Autant de changements qui déplaisent à Bernie Ecclestone. "En F1 nous avons dirigé un Michelin 5 étoiles (sic), pas un fast-food", a-t-il déploré. "Mais peut-être qu'ils veulent que leur restaurant soit plus accessible", raille "Bernie".

Pour Paolo Aversa, professeur de stratégie à la Cass Business School de Londres et spécialiste de la F1, ces changements sont pourtant "une bonne nouvelle globalement".

"Ecclestone a été très bon pour gérer la F1 et créer de la valeur sans dépenser réellement de l'argent. Cela a probablement pu contenter ses actionnaires. Mais est-ce que sa stratégie était la bonne à long terme pour l'avenir de ce sport? Je ne le pense pas", juge-t-il.

Audiences en berne

Bernie Ecclestone a longtemps été hermétique à tout changement, jugeant que la F1 "n'avait pas besoin de nouveaux fans". Mais le résultat est que la compétition a clairement entretenu un côté inaccessible. "La F1 a atteint un énorme degré de complexité sur la technologie et le règlement. Or, si vous ne comprenez pas ces deux aspects vous passez à côté d'une importante partie du show", explique Paolo Aversa. Selon lui, "la F1 a besoin de devenir moins 'intello' et plus 'fun' pour conquérir une audience moins experte et séduire davantage les jeunes". En ce sens, le professeur de gestion considère que les changements de Liberty Media, qui auront principalement lieu lors de la saison 2018, constituent "une bonne avancée".

L'urgence est par ailleurs déclarée pour la F1 qui attire de moins en moins.

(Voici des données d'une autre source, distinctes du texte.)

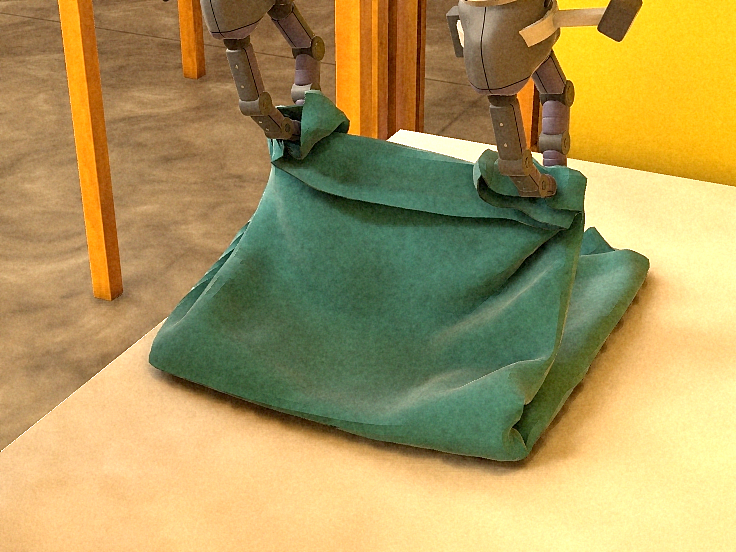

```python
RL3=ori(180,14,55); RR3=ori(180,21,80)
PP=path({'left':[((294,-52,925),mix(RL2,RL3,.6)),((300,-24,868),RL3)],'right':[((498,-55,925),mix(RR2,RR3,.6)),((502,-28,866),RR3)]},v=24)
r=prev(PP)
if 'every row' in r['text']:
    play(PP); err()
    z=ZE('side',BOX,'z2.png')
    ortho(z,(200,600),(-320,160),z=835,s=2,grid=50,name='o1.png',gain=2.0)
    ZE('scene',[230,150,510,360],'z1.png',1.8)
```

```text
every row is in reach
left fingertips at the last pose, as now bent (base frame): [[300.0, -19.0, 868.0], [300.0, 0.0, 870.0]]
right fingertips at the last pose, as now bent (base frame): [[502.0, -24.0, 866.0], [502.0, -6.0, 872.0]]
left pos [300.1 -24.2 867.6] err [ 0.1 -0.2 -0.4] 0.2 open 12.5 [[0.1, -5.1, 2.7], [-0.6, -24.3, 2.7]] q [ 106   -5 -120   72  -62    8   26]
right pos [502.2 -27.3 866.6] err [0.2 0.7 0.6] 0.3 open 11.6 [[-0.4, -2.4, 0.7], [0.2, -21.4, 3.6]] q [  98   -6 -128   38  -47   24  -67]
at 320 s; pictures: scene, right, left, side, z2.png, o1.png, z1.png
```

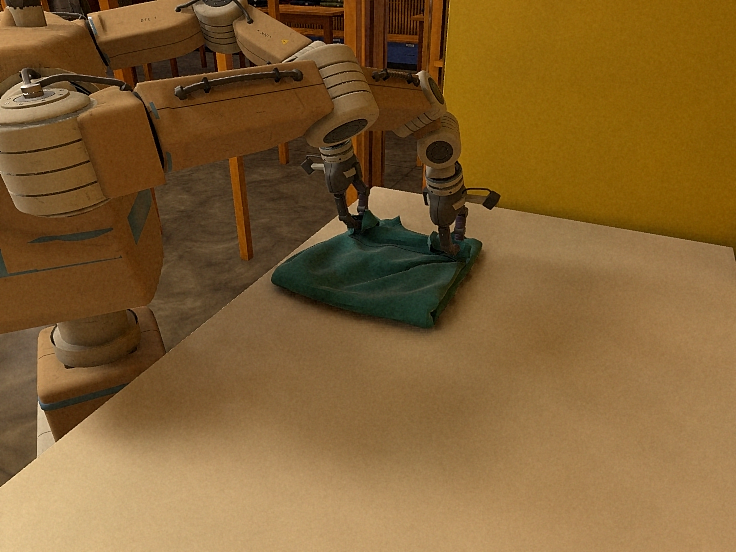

De 600 millions de téléspectateurs dans le monde, en 2008, le chiffre est passé à désormais 400 millions. Et le passage sur la télévision payante de certains diffuseurs (comme en France) ne suffit pas à expliquer cette baisse de 33%. Par ailleurs les revenus de sponsoring déclinent. Selon le Financial Times, ils sont passés de 950 millions de dollars en 2012, à 750 millions.

"L'audience de la Formule 1 est de plus en plus âgée. Ces téléspectateurs, un jour, disparaîtront. La F1 a donc besoin d'arriver progressivement à séduire les jeunes tout en conservant son audience actuelle", résume Paolo Aversa.

Séduire la génération Y

Le chercheur explique par ailleurs que les constructeurs ont un autre intérêt dans l'opération. "La génération Y, avec l'économie collaborative est de moins en moins intéressée par l'acquisition d'un bien, en l'occurrence ici d'une automobile. Ils se focalisent davantage sur son accessibilité (via la location en ligne par exemple, ndlr). Or la F1 donne envie d'avoir une voiture. Là par exemple, la domination de Mercedes fait naître la volonté d'avoir une Mercedes pour une question d'image. Voilà pourquoi les constructeurs ont besoin de renouer avec les jeunes", développe-t-il.

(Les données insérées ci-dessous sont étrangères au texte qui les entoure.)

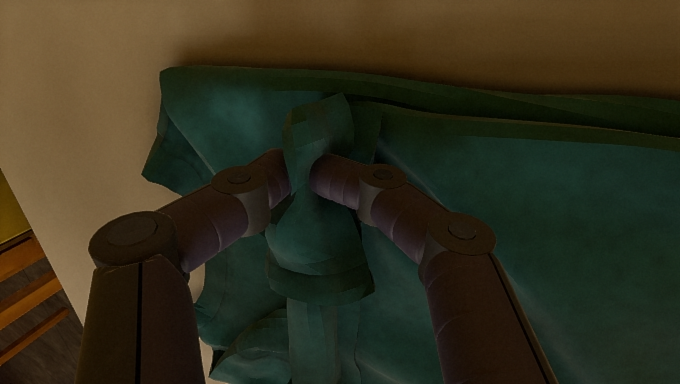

Au-delà de l'élargissement de l'audience, Paolo Aversa considère que la F1 doit ainsi améliorer les transferts de technologie. "À l'heure actuelle, les moteurs et autres technologies sont tellement sophistiqués que le gain pour les véhicules de série est minime, et le processus de transfert prend énormément de temps, même si certaines entreprises, comme McLaren, y arrivent relativement bien", juge-t-il.